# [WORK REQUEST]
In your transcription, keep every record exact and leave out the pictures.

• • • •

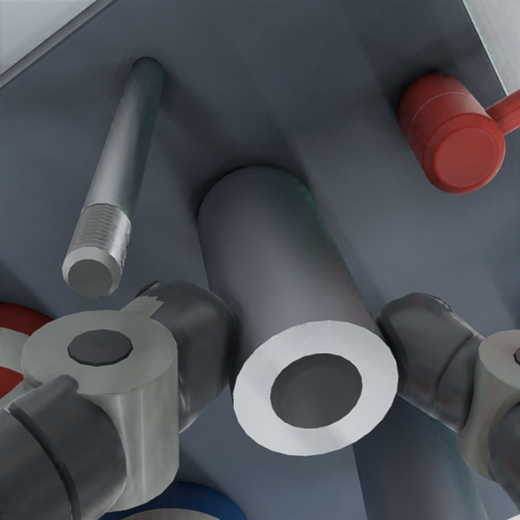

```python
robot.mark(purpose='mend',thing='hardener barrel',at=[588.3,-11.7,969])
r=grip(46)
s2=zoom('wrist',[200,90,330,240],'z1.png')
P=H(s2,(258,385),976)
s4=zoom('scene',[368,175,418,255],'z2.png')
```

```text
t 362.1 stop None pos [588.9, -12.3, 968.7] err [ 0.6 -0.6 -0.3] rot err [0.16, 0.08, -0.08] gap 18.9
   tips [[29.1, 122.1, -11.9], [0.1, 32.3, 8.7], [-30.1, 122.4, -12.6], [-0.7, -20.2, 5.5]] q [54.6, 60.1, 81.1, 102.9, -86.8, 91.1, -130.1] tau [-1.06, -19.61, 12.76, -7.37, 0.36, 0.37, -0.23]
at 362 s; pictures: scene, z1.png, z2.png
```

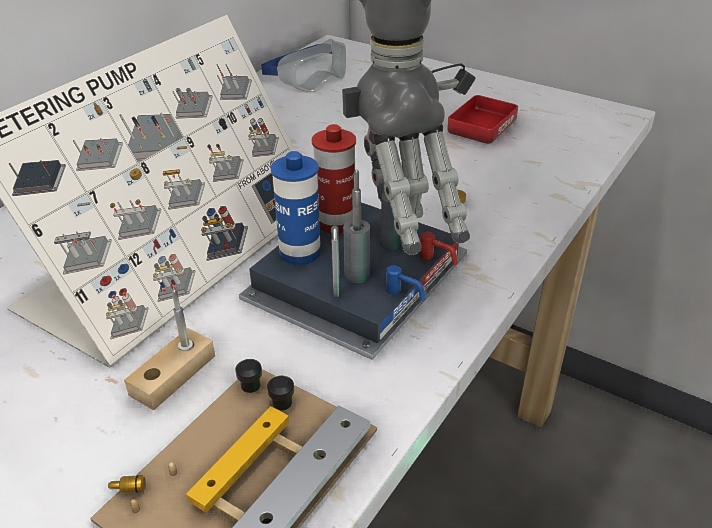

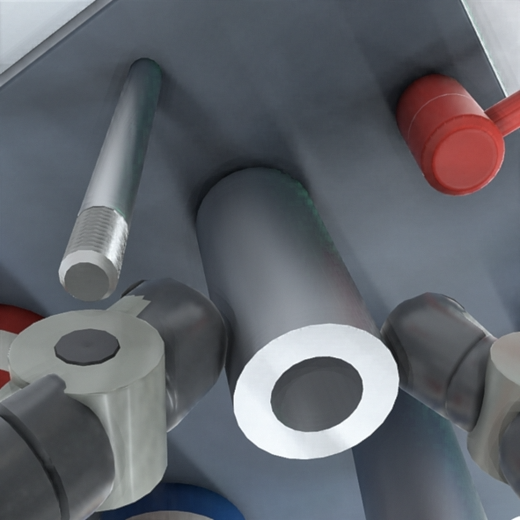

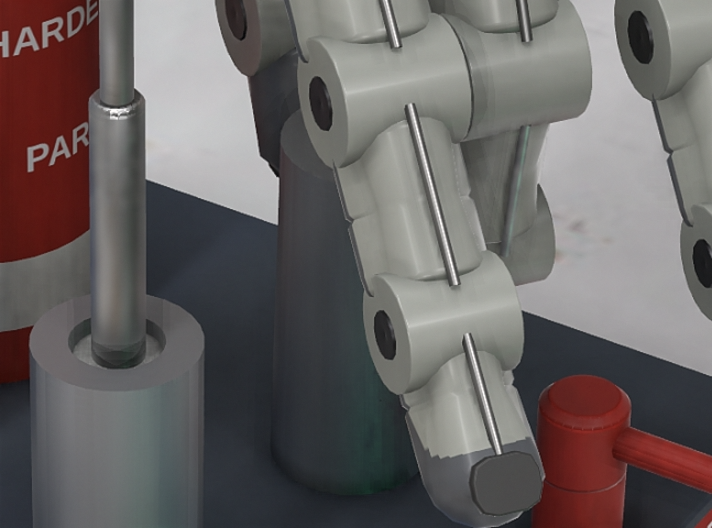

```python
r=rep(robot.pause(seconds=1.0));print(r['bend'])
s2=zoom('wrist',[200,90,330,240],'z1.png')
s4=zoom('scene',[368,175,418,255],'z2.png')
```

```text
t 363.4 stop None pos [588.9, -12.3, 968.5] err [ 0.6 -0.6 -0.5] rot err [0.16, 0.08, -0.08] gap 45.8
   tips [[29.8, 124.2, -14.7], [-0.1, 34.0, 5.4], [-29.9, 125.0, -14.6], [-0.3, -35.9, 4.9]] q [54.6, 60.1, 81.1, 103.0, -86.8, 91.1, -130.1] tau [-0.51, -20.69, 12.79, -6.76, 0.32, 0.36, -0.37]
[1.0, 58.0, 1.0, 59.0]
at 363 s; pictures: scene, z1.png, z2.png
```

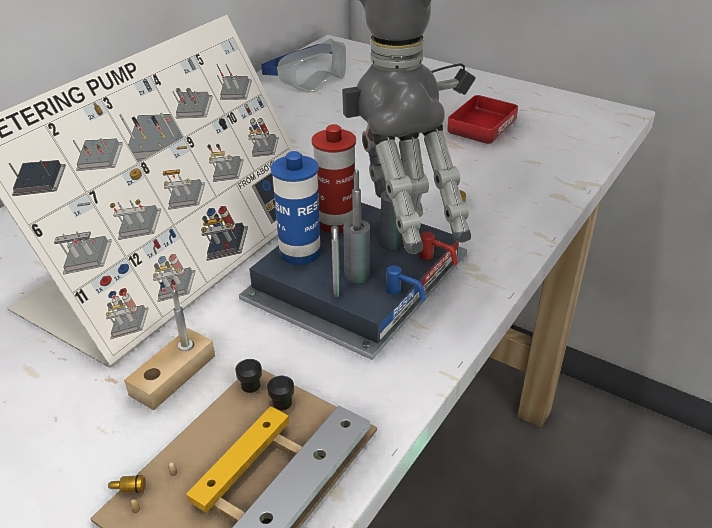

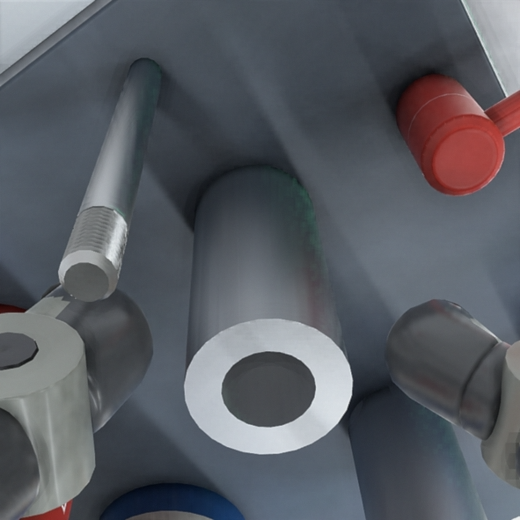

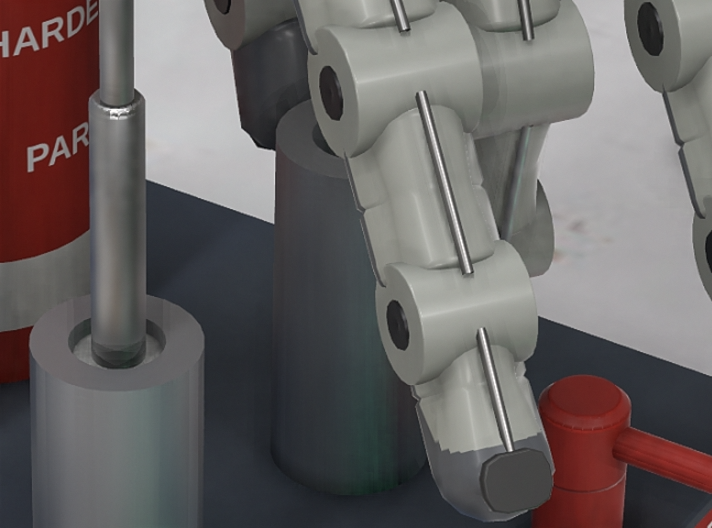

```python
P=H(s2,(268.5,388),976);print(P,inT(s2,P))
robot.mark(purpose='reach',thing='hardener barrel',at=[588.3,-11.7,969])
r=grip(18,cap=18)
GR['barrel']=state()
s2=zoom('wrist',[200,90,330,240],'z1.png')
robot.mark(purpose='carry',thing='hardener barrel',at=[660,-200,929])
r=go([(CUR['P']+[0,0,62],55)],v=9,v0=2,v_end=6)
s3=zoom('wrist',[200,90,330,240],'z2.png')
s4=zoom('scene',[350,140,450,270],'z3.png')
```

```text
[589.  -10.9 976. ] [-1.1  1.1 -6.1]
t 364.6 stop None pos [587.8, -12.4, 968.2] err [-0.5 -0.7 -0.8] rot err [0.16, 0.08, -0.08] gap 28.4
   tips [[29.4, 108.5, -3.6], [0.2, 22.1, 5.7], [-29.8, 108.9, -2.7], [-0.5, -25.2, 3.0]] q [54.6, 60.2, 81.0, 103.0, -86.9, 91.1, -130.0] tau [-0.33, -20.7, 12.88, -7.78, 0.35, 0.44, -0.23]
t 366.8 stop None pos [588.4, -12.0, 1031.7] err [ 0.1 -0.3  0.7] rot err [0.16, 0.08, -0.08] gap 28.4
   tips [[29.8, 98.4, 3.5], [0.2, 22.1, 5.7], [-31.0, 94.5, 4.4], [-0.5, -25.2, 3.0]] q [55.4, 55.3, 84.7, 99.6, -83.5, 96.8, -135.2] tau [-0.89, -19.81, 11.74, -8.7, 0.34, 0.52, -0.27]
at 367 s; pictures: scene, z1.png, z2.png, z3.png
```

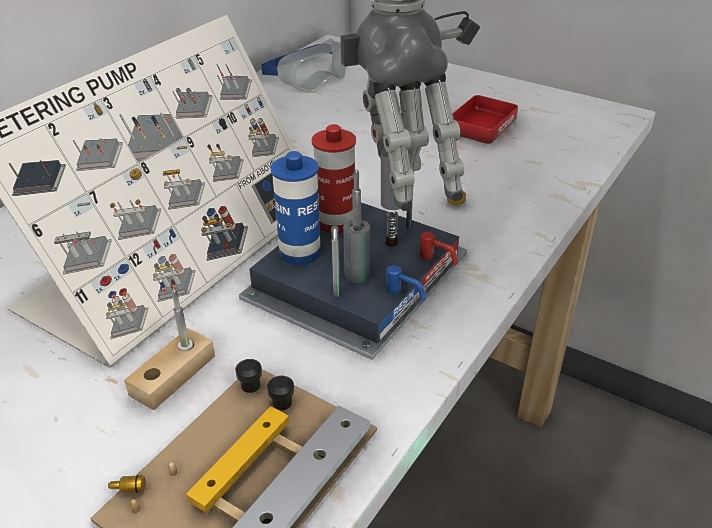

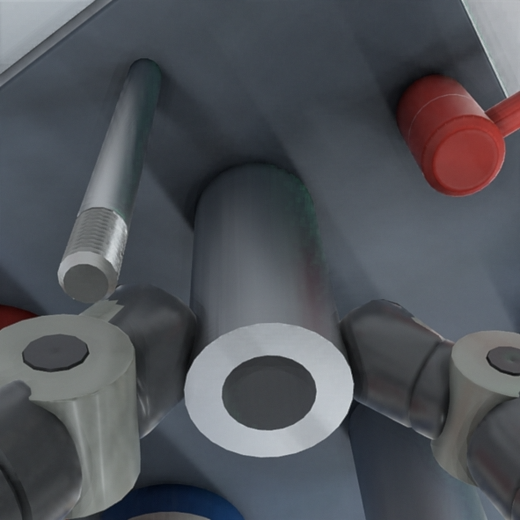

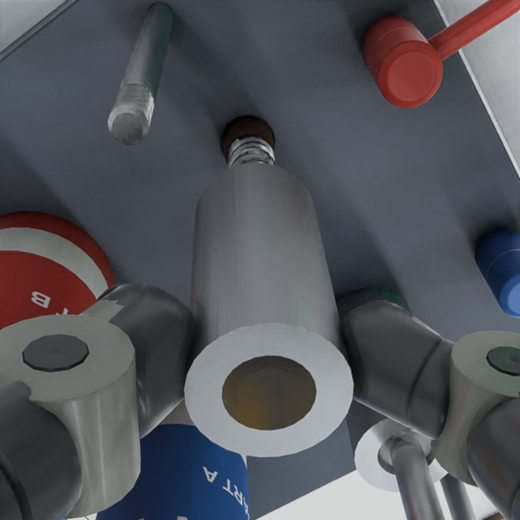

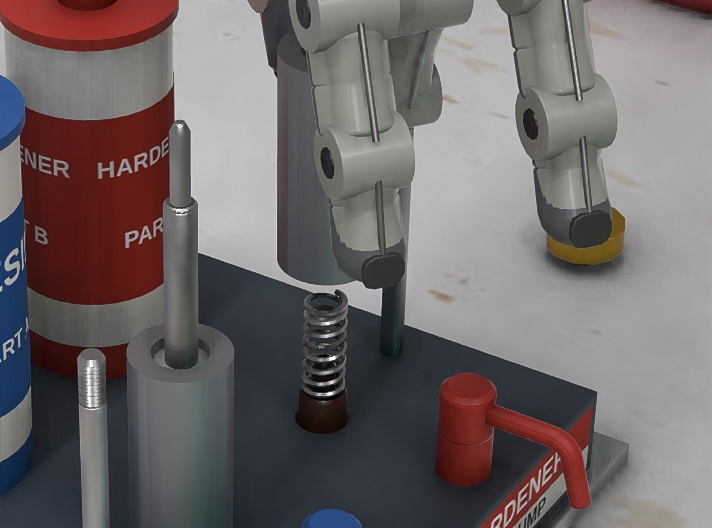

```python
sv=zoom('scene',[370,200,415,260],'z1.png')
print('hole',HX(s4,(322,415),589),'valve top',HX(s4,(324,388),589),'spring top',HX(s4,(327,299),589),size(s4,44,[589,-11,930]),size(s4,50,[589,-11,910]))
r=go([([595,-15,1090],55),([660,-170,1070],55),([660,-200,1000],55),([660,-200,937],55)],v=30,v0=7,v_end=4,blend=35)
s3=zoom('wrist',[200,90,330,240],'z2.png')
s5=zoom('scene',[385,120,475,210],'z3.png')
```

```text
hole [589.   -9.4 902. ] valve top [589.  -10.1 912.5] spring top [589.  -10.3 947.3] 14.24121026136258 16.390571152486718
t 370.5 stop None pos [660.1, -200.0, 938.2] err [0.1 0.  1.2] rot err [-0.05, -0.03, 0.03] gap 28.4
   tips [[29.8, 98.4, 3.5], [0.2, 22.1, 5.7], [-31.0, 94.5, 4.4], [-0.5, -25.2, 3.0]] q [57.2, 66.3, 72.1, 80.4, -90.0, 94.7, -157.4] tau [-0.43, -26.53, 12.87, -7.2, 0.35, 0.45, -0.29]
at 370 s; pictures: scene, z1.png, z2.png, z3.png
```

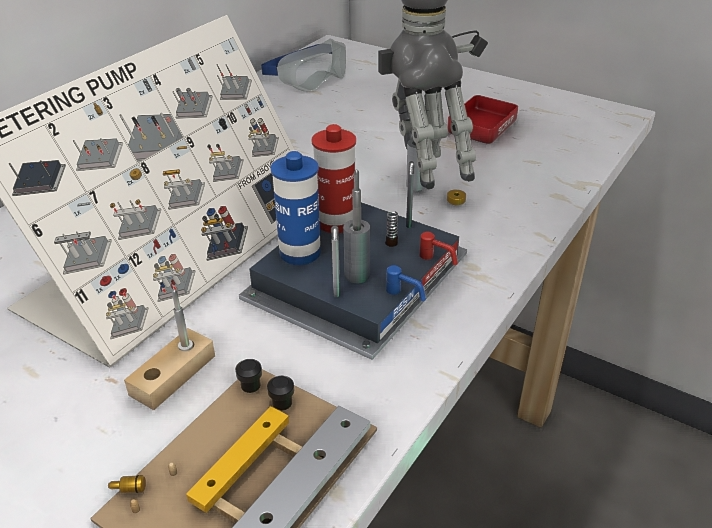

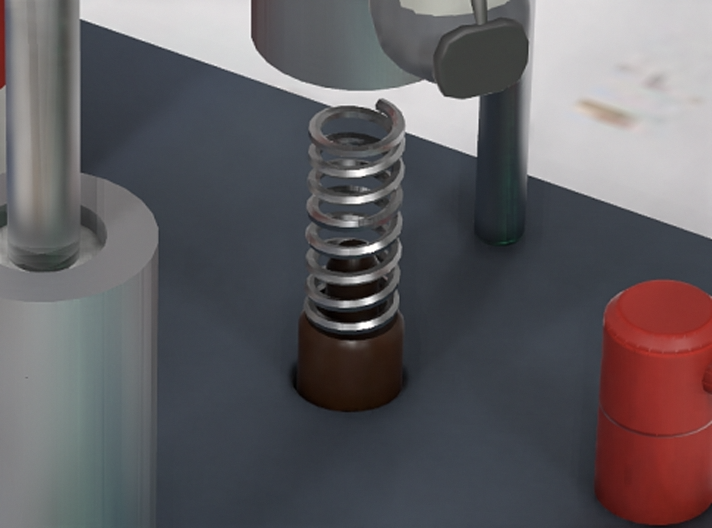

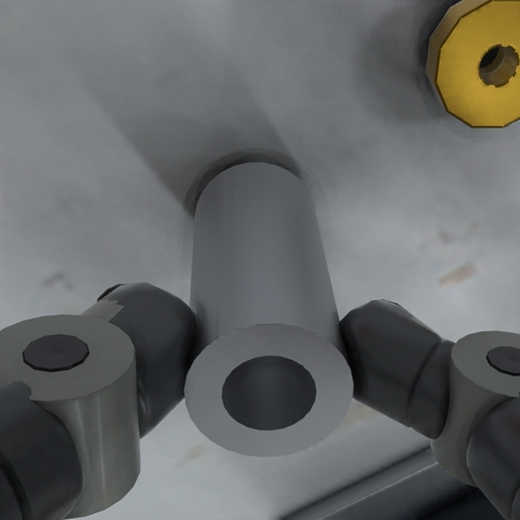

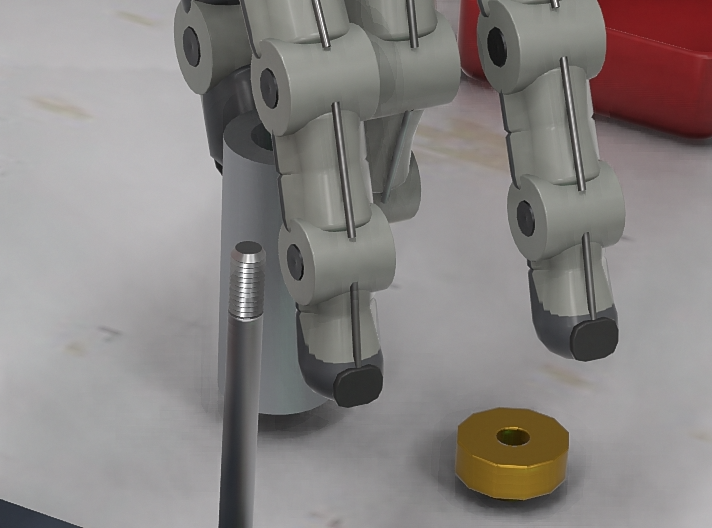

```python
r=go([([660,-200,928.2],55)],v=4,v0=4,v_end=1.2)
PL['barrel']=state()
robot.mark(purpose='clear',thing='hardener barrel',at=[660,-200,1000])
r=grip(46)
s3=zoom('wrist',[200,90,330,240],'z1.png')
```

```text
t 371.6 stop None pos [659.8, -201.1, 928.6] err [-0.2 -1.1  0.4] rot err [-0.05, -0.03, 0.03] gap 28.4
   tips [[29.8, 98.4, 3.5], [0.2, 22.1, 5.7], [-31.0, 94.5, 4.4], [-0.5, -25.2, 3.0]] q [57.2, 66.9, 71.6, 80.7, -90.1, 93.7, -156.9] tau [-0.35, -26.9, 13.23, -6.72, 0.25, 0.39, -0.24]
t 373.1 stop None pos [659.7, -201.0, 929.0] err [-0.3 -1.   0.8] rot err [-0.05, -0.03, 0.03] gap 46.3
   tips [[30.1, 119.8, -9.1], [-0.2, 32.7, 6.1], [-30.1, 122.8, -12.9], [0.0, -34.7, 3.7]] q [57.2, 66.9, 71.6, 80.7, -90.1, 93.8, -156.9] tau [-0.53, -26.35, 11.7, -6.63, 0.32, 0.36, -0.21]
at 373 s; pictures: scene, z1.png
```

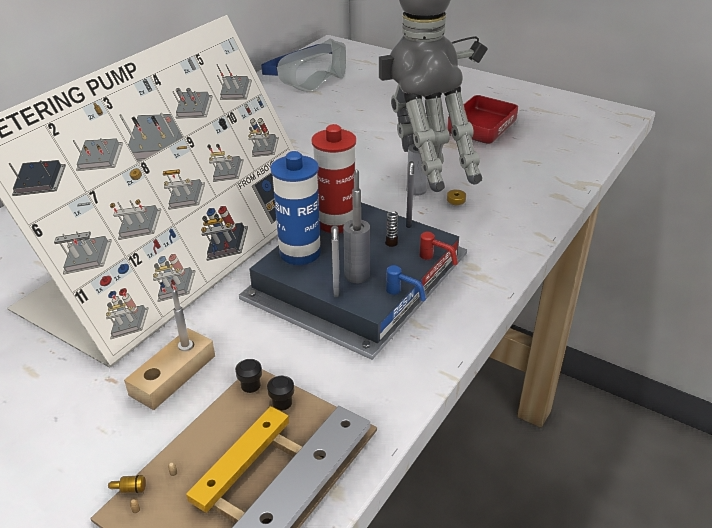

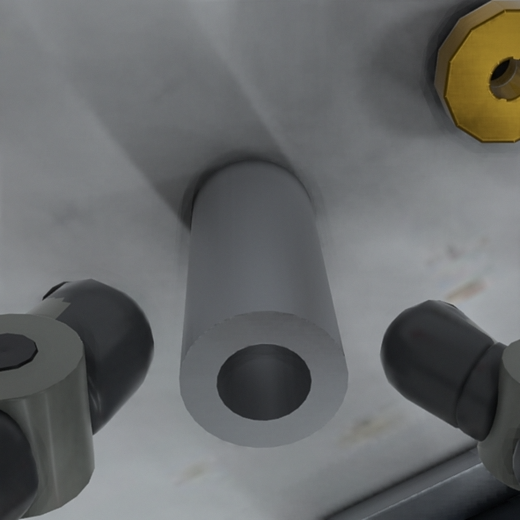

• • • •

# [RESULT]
```python
robot.mark(purpose='mend',thing='hardener barrel',at=[588.3,-11.7,969])
r=grip(46)
s2=zoom('wrist',[200,90,330,240],'z1.png')
P=H(s2,(258,385),976)
s4=zoom('scene',[368,175,418,255],'z2.png')
```

```text
t 362.1 stop None pos [588.9, -12.3, 968.7] err [ 0.6 -0.6 -0.3] rot err [0.16, 0.08, -0.08] gap 18.9
   tips [[29.1, 122.1, -11.9], [0.1, 32.3, 8.7], [-30.1, 122.4, -12.6], [-0.7, -20.2, 5.5]] q [54.6, 60.1, 81.1, 102.9, -86.8, 91.1, -130.1] tau [-1.06, -19.61, 12.76, -7.37, 0.36, 0.37, -0.23]
at 362 s; pictures: scene, z1.png, z2.png
```




```python
r=rep(robot.pause(seconds=1.0));print(r['bend'])
s2=zoom('wrist',[200,90,330,240],'z1.png')
s4=zoom('scene',[368,175,418,255],'z2.png')
```

```text
t 363.4 stop None pos [588.9, -12.3, 968.5] err [ 0.6 -0.6 -0.5] rot err [0.16, 0.08, -0.08] gap 45.8
   tips [[29.8, 124.2, -14.7], [-0.1, 34.0, 5.4], [-29.9, 125.0, -14.6], [-0.3, -35.9, 4.9]] q [54.6, 60.1, 81.1, 103.0, -86.8, 91.1, -130.1] tau [-0.51, -20.69, 12.79, -6.76, 0.32, 0.36, -0.37]
[1.0, 58.0, 1.0, 59.0]
at 363 s; pictures: scene, z1.png, z2.png
```




```python
P=H(s2,(268.5,388),976);print(P,inT(s2,P))
robot.mark(purpose='reach',thing='hardener barrel',at=[588.3,-11.7,969])
r=grip(18,cap=18)
GR['barrel']=state()
s2=zoom('wrist',[200,90,330,240],'z1.png')
robot.mark(purpose='carry',thing='hardener barrel',at=[660,-200,929])
r=go([(CUR['P']+[0,0,62],55)],v=9,v0=2,v_end=6)
s3=zoom('wrist',[200,90,330,240],'z2.png')
s4=zoom('scene',[350,140,450,270],'z3.png')
```

```text
[589.  -10.9 976. ] [-1.1  1.1 -6.1]
t 364.6 stop None pos [587.8, -12.4, 968.2] err [-0.5 -0.7 -0.8] rot err [0.16, 0.08, -0.08] gap 28.4
   tips [[29.4, 108.5, -3.6], [0.2, 22.1, 5.7], [-29.8, 108.9, -2.7], [-0.5, -25.2, 3.0]] q [54.6, 60.2, 81.0, 103.0, -86.9, 91.1, -130.0] tau [-0.33, -20.7, 12.88, -7.78, 0.35, 0.44, -0.23]
t 366.8 stop None pos [588.4, -12.0, 1031.7] err [ 0.1 -0.3  0.7] rot err [0.16, 0.08, -0.08] gap 28.4
   tips [[29.8, 98.4, 3.5], [0.2, 22.1, 5.7], [-31.0, 94.5, 4.4], [-0.5, -25.2, 3.0]] q [55.4, 55.3, 84.7, 99.6, -83.5, 96.8, -135.2] tau [-0.89, -19.81, 11.74, -8.7, 0.34, 0.52, -0.27]
at 367 s; pictures: scene, z1.png, z2.png, z3.png
```





```python
sv=zoom('scene',[370,200,415,260],'z1.png')
print('hole',HX(s4,(322,415),589),'valve top',HX(s4,(324,388),589),'spring top',HX(s4,(327,299),589),size(s4,44,[589,-11,930]),size(s4,50,[589,-11,910]))
r=go([([595,-15,1090],55),([660,-170,1070],55),([660,-200,1000],55),([660,-200,937],55)],v=30,v0=7,v_end=4,blend=35)
s3=zoom('wrist',[200,90,330,240],'z2.png')
s5=zoom('scene',[385,120,475,210],'z3.png')
```

```text
hole [589.   -9.4 902. ] valve top [589.  -10.1 912.5] spring top [589.  -10.3 947.3] 14.24121026136258 16.390571152486718
t 370.5 stop None pos [660.1, -200.0, 938.2] err [0.1 0.  1.2] rot err [-0.05, -0.03, 0.03] gap 28.4
   tips [[29.8, 98.4, 3.5], [0.2, 22.1, 5.7], [-31.0, 94.5, 4.4], [-0.5, -25.2, 3.0]] q [57.2, 66.3, 72.1, 80.4, -90.0, 94.7, -157.4] tau [-0.43, -26.53, 12.87, -7.2, 0.35, 0.45, -0.29]
at 370 s; pictures: scene, z1.png, z2.png, z3.png
```





```python
r=go([([660,-200,928.2],55)],v=4,v0=4,v_end=1.2)
PL['barrel']=state()
robot.mark(purpose='clear',thing='hardener barrel',at=[660,-200,1000])
r=grip(46)
s3=zoom('wrist',[200,90,330,240],'z1.png')
```

```text
t 371.6 stop None pos [659.8, -201.1, 928.6] err [-0.2 -1.1  0.4] rot err [-0.05, -0.03, 0.03] gap 28.4
   tips [[29.8, 98.4, 3.5], [0.2, 22.1, 5.7], [-31.0, 94.5, 4.4], [-0.5, -25.2, 3.0]] q [57.2, 66.9, 71.6, 80.7, -90.1, 93.7, -156.9] tau [-0.35, -26.9, 13.23, -6.72, 0.25, 0.39, -0.24]
t 373.1 stop None pos [659.7, -201.0, 929.0] err [-0.3 -1.   0.8] rot err [-0.05, -0.03, 0.03] gap 46.3
   tips [[30.1, 119.8, -9.1], [-0.2, 32.7, 6.1], [-30.1, 122.8, -12.9], [0.0, -34.7, 3.7]] q [57.2, 66.9, 71.6, 80.7, -90.1, 93.8, -156.9] tau [-0.53, -26.35, 11.7, -6.63, 0.32, 0.36, -0.21]
at 373 s; pictures: scene, z1.png
```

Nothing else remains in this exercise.